# The Form.io Standard Template

Previously, there were two options for customizing the look and feel of your forms when they were rendered in your application.

1. You could use [the default Bootstrap 5-based template](https://github.com/formio/bootstrap) and [override Bootstrap directly](https://getbootstrap.com/docs/5.3/customize/overview/) in your application. This is a great option for Bootstrap-based applications, but forces applications that are not based on Bootstrap to include it as a dependency and also introduces the possibility of CSS collisions.
2. You could use the default Bootstrap 5-based template as a guide to writing your own template. This can be difficult; the component templates are written in an older templating syntax, and writing the DOM structure for components can require a deep knowledge of Form.io internals (e.g. [ref attributes](https://app.gitbook.com/s/-MPHoF2HwOA0s5HV_AIB/developers/form-development/custom-components)).

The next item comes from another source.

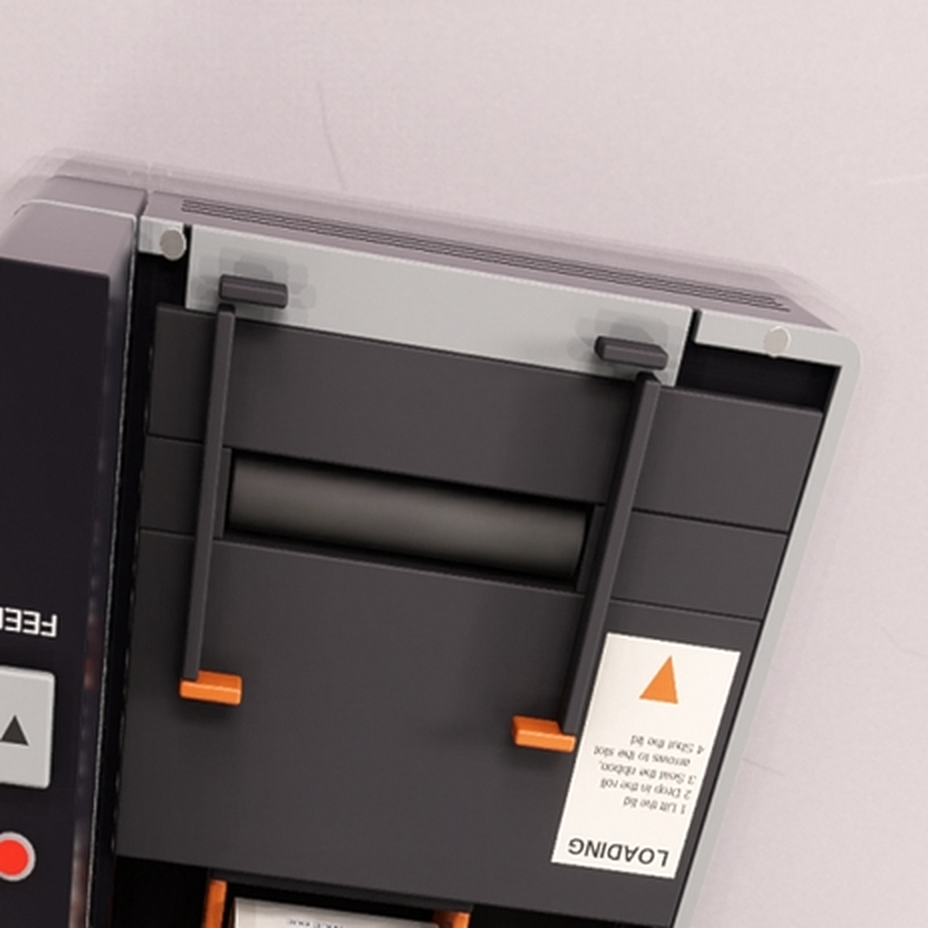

The Form.io Standard Template makes customizing the look and feel of the forms in your application easier by providing a default underlying HTML markup structure for each built-in component and exposing APIs that allow you to inject custom CSS class names into each component's constituent elements using JSON. This allows a more seamless integration with libraries like [TailwindCSS](https://tailwindcss.com/) without having to create an entire template from scratch.

## Getting Started

The Form.io Standard Template is available as an npm package.

```bash
npm install @formio/standard-template
```

The library exposes a function that you can use as a Form.io module.

```javascript
import { Formio } from '@formio/js';
import { standardTemplate, BOOTSTRAP_EXAMPLE } from '@formio/standard-template';

Formio.use(standardTemplate(BOOTSTRAP_EXAMPLE));
Formio.createForm(document.getElementById('formio'), 'https://examples.form.io/example');
```

## How It Works

The Form.io Standard Template is a template - a collection of pre-compiled functions that return DOM strings - with no associated CSS classes. The CSS class names are provided by the user in the form of a JSON object that contains each component template along with each component template's constituent elements. For example, the `"input"` template includes things like the actual input element, the character count (for input-based components that have character count enabled), and the prefix/suffix (for input-based components with prefixes or suffixes enabled).&#x20;

```
{
  /* ... */
  // the input component template
  "input": {
    // the "form" render mode
    "form": {
      // the input element and its CSS class names
      "input": ["form-control"],
      // the suffix and prefix
      "suffix": ["input-group-text"],
      "prefix": ["input-group-text"],
    /* ... */
    }
  }
  /* ... */
}
    
```

We've included a `BOOSTRAP_EXAMPLE` constant with the beta version of the Form.io Standard Template that you can use as a guide - it is a Standard Template-compatible JSON object that contains our Bootstrap 5 template class names.